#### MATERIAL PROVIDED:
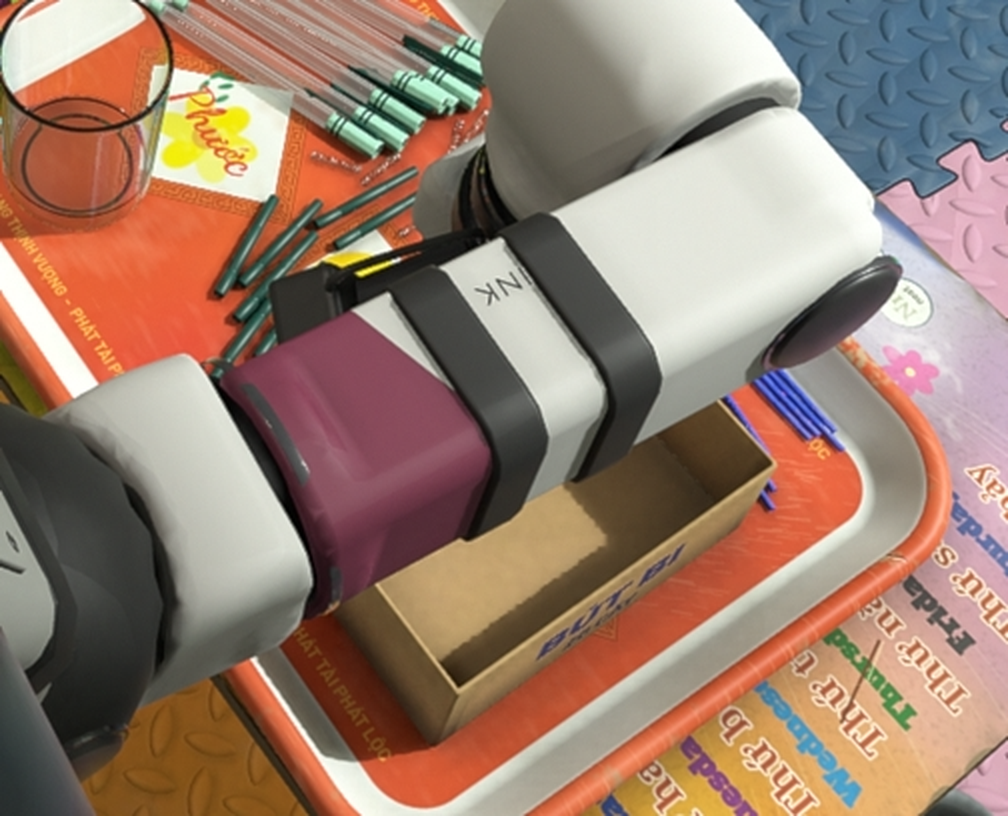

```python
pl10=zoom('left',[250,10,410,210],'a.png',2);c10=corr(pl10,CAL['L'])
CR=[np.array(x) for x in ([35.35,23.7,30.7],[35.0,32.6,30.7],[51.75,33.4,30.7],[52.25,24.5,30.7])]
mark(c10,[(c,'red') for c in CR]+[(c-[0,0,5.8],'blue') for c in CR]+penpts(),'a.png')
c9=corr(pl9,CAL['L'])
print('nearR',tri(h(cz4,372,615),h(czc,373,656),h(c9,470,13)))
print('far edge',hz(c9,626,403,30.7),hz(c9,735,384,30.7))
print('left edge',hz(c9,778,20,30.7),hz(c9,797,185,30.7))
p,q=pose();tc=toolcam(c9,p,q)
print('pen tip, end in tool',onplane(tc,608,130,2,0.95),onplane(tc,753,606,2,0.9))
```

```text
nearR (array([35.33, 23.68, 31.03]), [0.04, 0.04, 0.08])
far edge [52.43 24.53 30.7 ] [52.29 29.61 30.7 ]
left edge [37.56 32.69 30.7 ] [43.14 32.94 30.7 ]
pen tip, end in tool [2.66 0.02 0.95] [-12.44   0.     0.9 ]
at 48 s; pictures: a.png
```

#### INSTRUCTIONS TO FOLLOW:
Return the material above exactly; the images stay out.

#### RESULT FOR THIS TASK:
```python
pl10=zoom('left',[250,10,410,210],'a.png',2);c10=corr(pl10,CAL['L'])
CR=[np.array(x) for x in ([35.35,23.7,30.7],[35.0,32.6,30.7],[51.75,33.4,30.7],[52.25,24.5,30.7])]
mark(c10,[(c,'red') for c in CR]+[(c-[0,0,5.8],'blue') for c in CR]+penpts(),'a.png')
c9=corr(pl9,CAL['L'])
print('nearR',tri(h(cz4,372,615),h(czc,373,656),h(c9,470,13)))
print('far edge',hz(c9,626,403,30.7),hz(c9,735,384,30.7))
print('left edge',hz(c9,778,20,30.7),hz(c9,797,185,30.7))
p,q=pose();tc=toolcam(c9,p,q)
print('pen tip, end in tool',onplane(tc,608,130,2,0.95),onplane(tc,753,606,2,0.9))
```

```text
nearR (array([35.33, 23.68, 31.03]), [0.04, 0.04, 0.08])
far edge [52.43 24.53 30.7 ] [52.29 29.61 30.7 ]
left edge [37.56 32.69 30.7 ] [43.14 32.94 30.7 ]
pen tip, end in tool [2.66 0.02 0.95] [-12.44   0.     0.9 ]
at 48 s; pictures: a.png
```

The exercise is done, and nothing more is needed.